FDA Clears Hydrus Microstent for Glaucoma

Megan Brooks

August 14, 2018

The US Food and Drug Administration (FDA) has approved the Hydrus (Ivantis) microstent to treat mild-to-moderate, primary open-angle glaucoma in conjunction with cataract surgery.

Roughly the size of an eyelash, the Hydrus microstent is a next-generation device designed to reduce eye pressure by reestablishing the eye's natural outflow through Schlemm's canal. According to the company, when placed in the canal during minimally invasive microsurgery, the device restores the flow of fluid by creating a bypass through the trabecular meshwork, allowing outflow of aqueous humor, and dilates and scaffolds Schlemm's canal to enhance outflow. The device spans 90 degrees of the canal to provide consistent access to the fluid collector channels in the eye.

The FDA approved the Hydrus microstent based on results of the global HORIZON trial involving 556 patients from 38 centers in nine countries with mild-to-moderate glaucoma having cataract surgery.
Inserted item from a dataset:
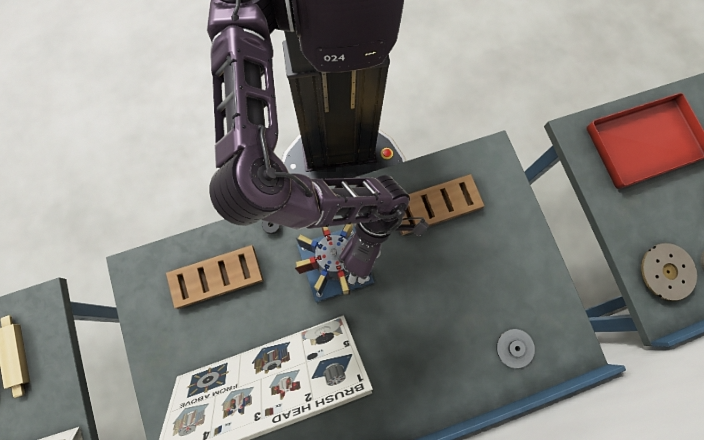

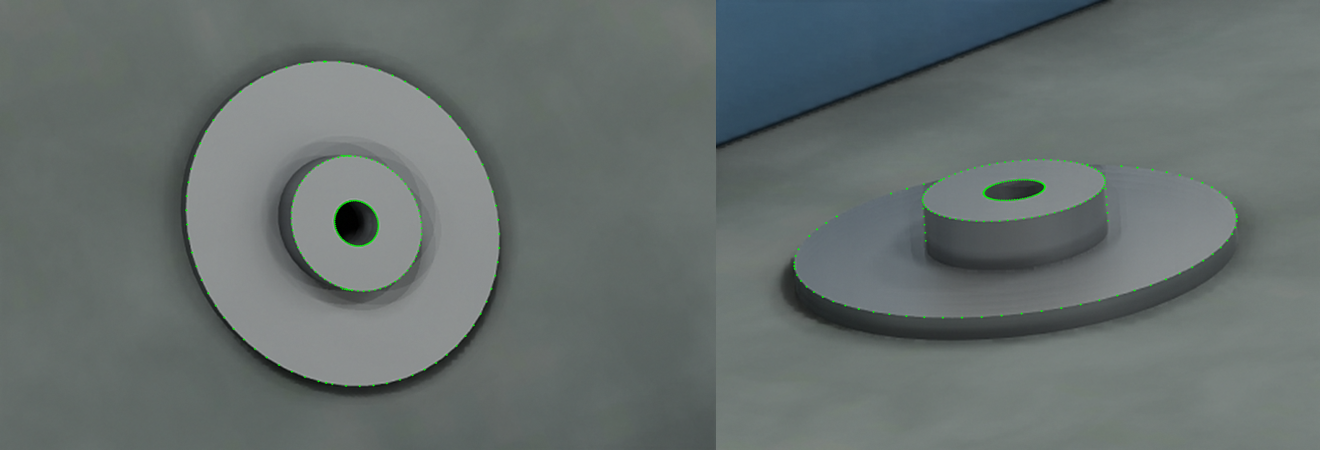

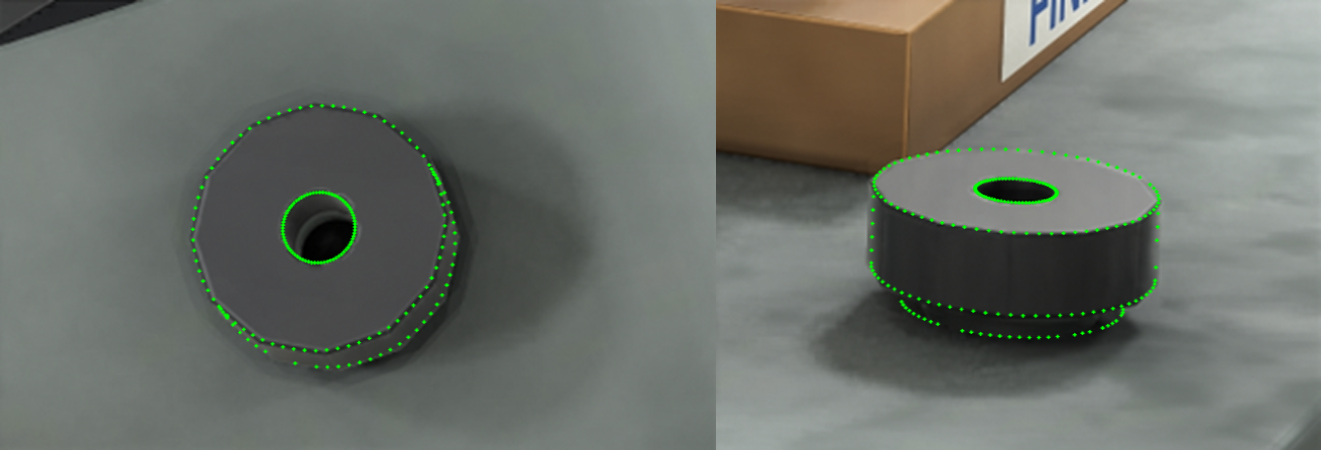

Patients were randomly assigned to treatment with the Hydrus microstent or cataract surgery alone.

In the study, 77.2% of patients in the Hydrus group saw a greater than 20% reduction in unmedicated intraocular pressure (IOP) 24 months after surgery, significantly higher than the 57.8% reduction in the control group. The mean reduction in IOP with the Hydrus microstent was 7.5 mm Hg, a difference of 2.3 mm Hg compared with that in the control group.

In April, data from the HORIZON US cohort of 331 patients treated at 26 centers in the United States were presented at the American Society of Cataract and Refractive Surgery in Washington, DC.

The 24-month US cohort data, analyzed with the conservative intention-to-treat methodology, showed that 79% of Hydrus microstent patients achieved a 20% or greater reduction in IOP compared with 55% in the cataract-only group. The Hydrus microstent reduced IOP 50% more than cataract surgery alone (7.9 mm Hg vs 5.2 mm Hg, a difference of 2.7 mm Hg). Twice the number of Hydrus microstent patients remained medication-free compared with those in the control group (79% vs 39%).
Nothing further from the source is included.